Auf ihren Arm gelehnt, saß Carmilla niedergeschlagen neben ihm, während Madame und ich atemlos lauschten.

"Hier meine Frage: Ist Ihnen jemals zu Ohren gekommen, daß Sie schlafwandeln?"

"Nicht mehr seit meiner Kindheit."

"Aber damals sind Sie im Schlaf gewandelt?"

"Ja, ich erinnere mich noch ganz genau. Meine alte Kinderfrau hat es mir oft erzählt."

Mein Vater nickte lächelnd.

"Nun, dann ist also folgendes geschehen: Sie sind im Schlaf aufgestanden, haben die Tür aufgesperrt, den Schlüssel aber nicht wie gewöhnlich stecken lassen, sondern abgezogen und die Tür von außen verschlossen. Dann haben Sie den Schlüssel wieder abgezogen und ihn mitgenommen, vielleicht in einen der fünfundzwanzig Räume dieses Stockwerks, vielleicht in den oberen, vielleicht in den unteren Stock. Hier gibt es so viele Zimmer und Schränke, so viel schweres Mobiliar und solche Mengen von altem Gerümpel, daß man eine Woche brauchte, wollte man dieses Haus gründlich durchsuchen. Verstehen Sie jetzt, was ich meine?" "Ja, aber nicht alles", erwiderte sie.

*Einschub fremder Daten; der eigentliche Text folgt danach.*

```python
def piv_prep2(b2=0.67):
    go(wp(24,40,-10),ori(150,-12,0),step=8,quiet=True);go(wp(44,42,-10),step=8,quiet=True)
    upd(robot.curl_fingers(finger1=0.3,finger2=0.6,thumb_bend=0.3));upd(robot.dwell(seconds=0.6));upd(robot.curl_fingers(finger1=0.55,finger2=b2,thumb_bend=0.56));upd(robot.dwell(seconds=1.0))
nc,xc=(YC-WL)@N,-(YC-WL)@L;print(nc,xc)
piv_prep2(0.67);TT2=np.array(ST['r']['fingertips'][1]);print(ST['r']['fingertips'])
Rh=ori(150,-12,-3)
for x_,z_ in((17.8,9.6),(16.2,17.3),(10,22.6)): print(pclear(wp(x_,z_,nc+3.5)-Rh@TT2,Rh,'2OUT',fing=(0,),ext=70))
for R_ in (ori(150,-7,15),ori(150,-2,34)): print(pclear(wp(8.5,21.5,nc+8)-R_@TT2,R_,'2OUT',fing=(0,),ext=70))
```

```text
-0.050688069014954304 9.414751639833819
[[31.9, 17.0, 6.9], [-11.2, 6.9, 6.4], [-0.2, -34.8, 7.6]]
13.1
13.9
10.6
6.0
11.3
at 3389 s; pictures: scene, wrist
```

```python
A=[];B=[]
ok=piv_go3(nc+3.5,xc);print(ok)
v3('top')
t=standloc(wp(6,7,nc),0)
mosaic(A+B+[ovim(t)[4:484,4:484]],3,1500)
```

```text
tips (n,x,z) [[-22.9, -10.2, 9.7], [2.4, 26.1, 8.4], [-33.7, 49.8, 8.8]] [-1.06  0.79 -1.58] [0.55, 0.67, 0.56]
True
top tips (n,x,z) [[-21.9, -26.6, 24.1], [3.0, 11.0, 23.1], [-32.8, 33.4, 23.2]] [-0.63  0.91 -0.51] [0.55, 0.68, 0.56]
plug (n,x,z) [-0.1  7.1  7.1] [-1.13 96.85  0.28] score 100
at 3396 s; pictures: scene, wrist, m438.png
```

"Papa, wie erklärst du dir aber, daß sie auf dem Sofa im Ankleidezimmer aufgewacht ist, in dem wir uns doch so genau umgesehen haben?"

"Sie betrat den Raum, noch immer im Schlaf, nachdem ihr ihn durchsucht hattet, erwachte schließlich von selbst und war ebenso erstaunt darüber, wo sie sich befand, wie wir. Ich wollte, alle Geheimnisse ließen sich so leicht und harmlos aufklären wie Ihres, Carmilla", sagte er lachend. "Und wir können uns zu der Gewißheit beglückwünschen, daß dieser Vorfall sich auf die natürlichste Weise erklären läßt und nichts mit Betäubungsmitteln, manipulierten Türschlössern, Einbrechern, Giftmischern oder Hexen zu tun hat - mit nichts also, das Carmilla oder sonst jemanden veranlassen könnte, um unsere Sicherheit zu fürchten."

Carmilla sah reizend aus. Ihr rosiger Teint war unvergleichlich. Ich glaube, daß die ihr eigene träge Anmut ihre Schönheit noch unterstrich. Mein Vater muß wohl ihr Aussehen insgeheim mit meinem verglichen haben, denn er sagte:

"Ich wollte, meine arme Laura sähe wieder so gesund aus wie früher."

Unsere Aufregung war also glücklich vorüber, und Carmilla war ihren Freunden wiedergegeben.